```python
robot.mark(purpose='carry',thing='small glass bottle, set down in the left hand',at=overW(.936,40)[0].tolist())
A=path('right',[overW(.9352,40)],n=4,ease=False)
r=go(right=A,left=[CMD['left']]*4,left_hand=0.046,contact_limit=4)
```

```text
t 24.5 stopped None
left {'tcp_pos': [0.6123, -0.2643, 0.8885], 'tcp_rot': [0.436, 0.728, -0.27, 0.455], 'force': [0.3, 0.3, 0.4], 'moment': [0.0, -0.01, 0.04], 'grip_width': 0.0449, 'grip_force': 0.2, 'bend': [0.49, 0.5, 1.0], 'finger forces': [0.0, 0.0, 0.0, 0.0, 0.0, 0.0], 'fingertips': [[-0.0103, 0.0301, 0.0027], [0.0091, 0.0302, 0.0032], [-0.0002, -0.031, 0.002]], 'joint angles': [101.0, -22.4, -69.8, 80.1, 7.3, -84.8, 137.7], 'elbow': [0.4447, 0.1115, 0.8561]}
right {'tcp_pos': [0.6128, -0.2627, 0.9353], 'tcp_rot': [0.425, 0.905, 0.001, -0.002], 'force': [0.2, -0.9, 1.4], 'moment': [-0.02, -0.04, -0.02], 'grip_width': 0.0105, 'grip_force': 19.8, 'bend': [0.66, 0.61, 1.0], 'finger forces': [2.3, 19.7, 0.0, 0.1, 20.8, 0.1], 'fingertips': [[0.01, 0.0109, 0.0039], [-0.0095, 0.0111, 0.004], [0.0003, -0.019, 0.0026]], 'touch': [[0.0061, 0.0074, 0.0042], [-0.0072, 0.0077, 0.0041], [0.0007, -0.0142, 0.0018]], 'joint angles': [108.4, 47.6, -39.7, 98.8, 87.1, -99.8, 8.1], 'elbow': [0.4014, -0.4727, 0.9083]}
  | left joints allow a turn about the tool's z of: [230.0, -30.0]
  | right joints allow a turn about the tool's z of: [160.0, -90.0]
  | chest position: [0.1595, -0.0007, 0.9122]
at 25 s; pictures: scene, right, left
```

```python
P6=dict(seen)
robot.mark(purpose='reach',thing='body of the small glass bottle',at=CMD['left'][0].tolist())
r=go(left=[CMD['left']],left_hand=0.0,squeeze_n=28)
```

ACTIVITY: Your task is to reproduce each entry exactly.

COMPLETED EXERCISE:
```python
robot.mark(purpose='carry',thing='small glass bottle, set down in the left hand',at=overW(.936,40)[0].tolist())
A=path('right',[overW(.9352,40)],n=4,ease=False)
r=go(right=A,left=[CMD['left']]*4,left_hand=0.046,contact_limit=4)
```

```text
t 24.5 stopped None
left {'tcp_pos': [0.6123, -0.2643, 0.8885], 'tcp_rot': [0.436, 0.728, -0.27, 0.455], 'force': [0.3, 0.3, 0.4], 'moment': [0.0, -0.01, 0.04], 'grip_width': 0.0449, 'grip_force': 0.2, 'bend': [0.49, 0.5, 1.0], 'finger forces': [0.0, 0.0, 0.0, 0.0, 0.0, 0.0], 'fingertips': [[-0.0103, 0.0301, 0.0027], [0.0091, 0.0302, 0.0032], [-0.0002, -0.031, 0.002]], 'joint angles': [101.0, -22.4, -69.8, 80.1, 7.3, -84.8, 137.7], 'elbow': [0.4447, 0.1115, 0.8561]}
right {'tcp_pos': [0.6128, -0.2627, 0.9353], 'tcp_rot': [0.425, 0.905, 0.001, -0.002], 'force': [0.2, -0.9, 1.4], 'moment': [-0.02, -0.04, -0.02], 'grip_width': 0.0105, 'grip_force': 19.8, 'bend': [0.66, 0.61, 1.0], 'finger forces': [2.3, 19.7, 0.0, 0.1, 20.8, 0.1], 'fingertips': [[0.01, 0.0109, 0.0039], [-0.0095, 0.0111, 0.004], [0.0003, -0.019, 0.0026]], 'touch': [[0.0061, 0.0074, 0.0042], [-0.0072, 0.0077, 0.0041], [0.0007, -0.0142, 0.0018]], 'joint angles': [108.4, 47.6, -39.7, 98.8, 87.1, -99.8, 8.1], 'elbow': [0.4014, -0.4727, 0.9083]}
  | left joints allow a turn about the tool's z of: [230.0, -30.0]
  | right joints allow a turn about the tool's z of: [160.0, -90.0]
  | chest position: [0.1595, -0.0007, 0.9122]
at 25 s; pictures: scene, right, left
```

```python
P6=dict(seen)
robot.mark(purpose='reach',thing='body of the small glass bottle',at=CMD['left'][0].tolist())
r=go(left=[CMD['left']],left_hand=0.0,squeeze_n=28)
```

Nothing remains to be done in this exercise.